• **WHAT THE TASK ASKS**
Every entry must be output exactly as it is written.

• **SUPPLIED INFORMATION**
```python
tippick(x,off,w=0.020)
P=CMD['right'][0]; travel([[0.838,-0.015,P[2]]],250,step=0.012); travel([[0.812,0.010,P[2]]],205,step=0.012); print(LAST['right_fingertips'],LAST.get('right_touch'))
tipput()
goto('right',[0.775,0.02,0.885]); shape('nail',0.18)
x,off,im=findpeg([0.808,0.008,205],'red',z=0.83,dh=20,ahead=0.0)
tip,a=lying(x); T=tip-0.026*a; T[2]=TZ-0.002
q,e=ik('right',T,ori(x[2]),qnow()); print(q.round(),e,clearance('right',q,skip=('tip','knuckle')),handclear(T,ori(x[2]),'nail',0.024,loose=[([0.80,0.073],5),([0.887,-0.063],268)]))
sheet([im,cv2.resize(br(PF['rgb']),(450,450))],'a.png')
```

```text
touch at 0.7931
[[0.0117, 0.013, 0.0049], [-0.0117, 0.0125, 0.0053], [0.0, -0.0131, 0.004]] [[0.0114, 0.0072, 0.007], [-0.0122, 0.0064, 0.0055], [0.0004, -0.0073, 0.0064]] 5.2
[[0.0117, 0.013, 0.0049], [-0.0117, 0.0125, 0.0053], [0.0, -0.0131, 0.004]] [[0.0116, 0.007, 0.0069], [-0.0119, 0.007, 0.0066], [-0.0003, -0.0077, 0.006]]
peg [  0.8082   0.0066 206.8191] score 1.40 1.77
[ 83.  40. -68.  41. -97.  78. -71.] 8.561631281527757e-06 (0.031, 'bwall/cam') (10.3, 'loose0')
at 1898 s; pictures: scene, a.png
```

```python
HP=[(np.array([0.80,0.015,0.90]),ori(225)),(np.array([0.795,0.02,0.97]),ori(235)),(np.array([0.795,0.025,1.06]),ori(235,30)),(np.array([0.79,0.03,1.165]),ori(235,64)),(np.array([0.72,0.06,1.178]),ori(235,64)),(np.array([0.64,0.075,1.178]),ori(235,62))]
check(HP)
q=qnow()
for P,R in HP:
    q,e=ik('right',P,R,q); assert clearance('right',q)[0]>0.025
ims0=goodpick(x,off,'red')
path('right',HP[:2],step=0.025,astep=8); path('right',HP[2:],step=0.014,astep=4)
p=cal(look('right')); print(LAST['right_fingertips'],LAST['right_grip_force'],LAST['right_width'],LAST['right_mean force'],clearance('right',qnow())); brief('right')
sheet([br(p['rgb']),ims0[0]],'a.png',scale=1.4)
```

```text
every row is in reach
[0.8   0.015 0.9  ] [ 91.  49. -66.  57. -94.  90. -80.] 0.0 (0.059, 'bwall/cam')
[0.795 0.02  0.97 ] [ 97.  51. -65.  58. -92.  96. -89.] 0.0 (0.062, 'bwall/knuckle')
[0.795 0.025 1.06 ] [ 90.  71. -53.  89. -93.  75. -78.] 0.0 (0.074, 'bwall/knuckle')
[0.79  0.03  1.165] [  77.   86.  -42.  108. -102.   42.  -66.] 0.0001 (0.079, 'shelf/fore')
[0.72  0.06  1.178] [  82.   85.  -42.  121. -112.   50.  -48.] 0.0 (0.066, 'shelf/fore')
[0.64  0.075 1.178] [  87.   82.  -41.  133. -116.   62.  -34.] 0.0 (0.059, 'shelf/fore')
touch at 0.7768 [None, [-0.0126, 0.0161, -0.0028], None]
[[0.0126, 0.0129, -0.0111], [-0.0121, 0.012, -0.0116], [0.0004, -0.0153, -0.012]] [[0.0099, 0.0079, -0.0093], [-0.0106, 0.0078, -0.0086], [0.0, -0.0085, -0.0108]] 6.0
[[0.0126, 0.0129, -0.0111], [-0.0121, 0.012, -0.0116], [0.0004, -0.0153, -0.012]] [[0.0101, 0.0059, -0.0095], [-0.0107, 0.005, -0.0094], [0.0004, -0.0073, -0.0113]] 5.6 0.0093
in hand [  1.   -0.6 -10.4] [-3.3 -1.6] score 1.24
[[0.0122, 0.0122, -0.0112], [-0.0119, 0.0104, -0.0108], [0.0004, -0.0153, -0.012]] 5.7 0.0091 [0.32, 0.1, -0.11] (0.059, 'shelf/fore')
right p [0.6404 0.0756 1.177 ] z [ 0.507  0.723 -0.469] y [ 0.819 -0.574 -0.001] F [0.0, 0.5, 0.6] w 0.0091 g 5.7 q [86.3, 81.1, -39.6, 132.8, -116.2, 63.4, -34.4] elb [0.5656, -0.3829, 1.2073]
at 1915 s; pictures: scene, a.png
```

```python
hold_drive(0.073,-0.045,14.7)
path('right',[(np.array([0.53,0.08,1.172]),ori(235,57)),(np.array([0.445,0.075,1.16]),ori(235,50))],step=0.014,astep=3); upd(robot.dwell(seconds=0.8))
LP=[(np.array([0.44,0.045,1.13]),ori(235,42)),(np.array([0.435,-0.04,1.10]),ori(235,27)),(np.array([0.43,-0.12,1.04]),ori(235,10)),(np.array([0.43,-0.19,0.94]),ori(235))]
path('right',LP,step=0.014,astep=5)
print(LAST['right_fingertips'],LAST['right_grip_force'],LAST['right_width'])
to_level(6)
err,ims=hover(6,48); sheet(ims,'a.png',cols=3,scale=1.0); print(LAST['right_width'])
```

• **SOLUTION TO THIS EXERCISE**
```python
tippick(x,off,w=0.020)
P=CMD['right'][0]; travel([[0.838,-0.015,P[2]]],250,step=0.012); travel([[0.812,0.010,P[2]]],205,step=0.012); print(LAST['right_fingertips'],LAST.get('right_touch'))
tipput()
goto('right',[0.775,0.02,0.885]); shape('nail',0.18)
x,off,im=findpeg([0.808,0.008,205],'red',z=0.83,dh=20,ahead=0.0)
tip,a=lying(x); T=tip-0.026*a; T[2]=TZ-0.002
q,e=ik('right',T,ori(x[2]),qnow()); print(q.round(),e,clearance('right',q,skip=('tip','knuckle')),handclear(T,ori(x[2]),'nail',0.024,loose=[([0.80,0.073],5),([0.887,-0.063],268)]))
sheet([im,cv2.resize(br(PF['rgb']),(450,450))],'a.png')
```

```text
touch at 0.7931
[[0.0117, 0.013, 0.0049], [-0.0117, 0.0125, 0.0053], [0.0, -0.0131, 0.004]] [[0.0114, 0.0072, 0.007], [-0.0122, 0.0064, 0.0055], [0.0004, -0.0073, 0.0064]] 5.2
[[0.0117, 0.013, 0.0049], [-0.0117, 0.0125, 0.0053], [0.0, -0.0131, 0.004]] [[0.0116, 0.007, 0.0069], [-0.0119, 0.007, 0.0066], [-0.0003, -0.0077, 0.006]]
peg [  0.8082   0.0066 206.8191] score 1.40 1.77
[ 83.  40. -68.  41. -97.  78. -71.] 8.561631281527757e-06 (0.031, 'bwall/cam') (10.3, 'loose0')
at 1898 s; pictures: scene, a.png
```

```python
HP=[(np.array([0.80,0.015,0.90]),ori(225)),(np.array([0.795,0.02,0.97]),ori(235)),(np.array([0.795,0.025,1.06]),ori(235,30)),(np.array([0.79,0.03,1.165]),ori(235,64)),(np.array([0.72,0.06,1.178]),ori(235,64)),(np.array([0.64,0.075,1.178]),ori(235,62))]
check(HP)
q=qnow()
for P,R in HP:
    q,e=ik('right',P,R,q); assert clearance('right',q)[0]>0.025
ims0=goodpick(x,off,'red')
path('right',HP[:2],step=0.025,astep=8); path('right',HP[2:],step=0.014,astep=4)
p=cal(look('right')); print(LAST['right_fingertips'],LAST['right_grip_force'],LAST['right_width'],LAST['right_mean force'],clearance('right',qnow())); brief('right')
sheet([br(p['rgb']),ims0[0]],'a.png',scale=1.4)
```

```text
every row is in reach
[0.8   0.015 0.9  ] [ 91.  49. -66.  57. -94.  90. -80.] 0.0 (0.059, 'bwall/cam')
[0.795 0.02  0.97 ] [ 97.  51. -65.  58. -92.  96. -89.] 0.0 (0.062, 'bwall/knuckle')
[0.795 0.025 1.06 ] [ 90.  71. -53.  89. -93.  75. -78.] 0.0 (0.074, 'bwall/knuckle')
[0.79  0.03  1.165] [  77.   86.  -42.  108. -102.   42.  -66.] 0.0001 (0.079, 'shelf/fore')
[0.72  0.06  1.178] [  82.   85.  -42.  121. -112.   50.  -48.] 0.0 (0.066, 'shelf/fore')
[0.64  0.075 1.178] [  87.   82.  -41.  133. -116.   62.  -34.] 0.0 (0.059, 'shelf/fore')
touch at 0.7768 [None, [-0.0126, 0.0161, -0.0028], None]
[[0.0126, 0.0129, -0.0111], [-0.0121, 0.012, -0.0116], [0.0004, -0.0153, -0.012]] [[0.0099, 0.0079, -0.0093], [-0.0106, 0.0078, -0.0086], [0.0, -0.0085, -0.0108]] 6.0
[[0.0126, 0.0129, -0.0111], [-0.0121, 0.012, -0.0116], [0.0004, -0.0153, -0.012]] [[0.0101, 0.0059, -0.0095], [-0.0107, 0.005, -0.0094], [0.0004, -0.0073, -0.0113]] 5.6 0.0093
in hand [  1.   -0.6 -10.4] [-3.3 -1.6] score 1.24
[[0.0122, 0.0122, -0.0112], [-0.0119, 0.0104, -0.0108], [0.0004, -0.0153, -0.012]] 5.7 0.0091 [0.32, 0.1, -0.11] (0.059, 'shelf/fore')
right p [0.6404 0.0756 1.177 ] z [ 0.507  0.723 -0.469] y [ 0.819 -0.574 -0.001] F [0.0, 0.5, 0.6] w 0.0091 g 5.7 q [86.3, 81.1, -39.6, 132.8, -116.2, 63.4, -34.4] elb [0.5656, -0.3829, 1.2073]
at 1915 s; pictures: scene, a.png
```

```python
hold_drive(0.073,-0.045,14.7)
path('right',[(np.array([0.53,0.08,1.172]),ori(235,57)),(np.array([0.445,0.075,1.16]),ori(235,50))],step=0.014,astep=3); upd(robot.dwell(seconds=0.8))
LP=[(np.array([0.44,0.045,1.13]),ori(235,42)),(np.array([0.435,-0.04,1.10]),ori(235,27)),(np.array([0.43,-0.12,1.04]),ori(235,10)),(np.array([0.43,-0.19,0.94]),ori(235))]
path('right',LP,step=0.014,astep=5)
print(LAST['right_fingertips'],LAST['right_grip_force'],LAST['right_width'])
to_level(6)
err,ims=hover(6,48); sheet(ims,'a.png',cols=3,scale=1.0); print(LAST['right_width'])
```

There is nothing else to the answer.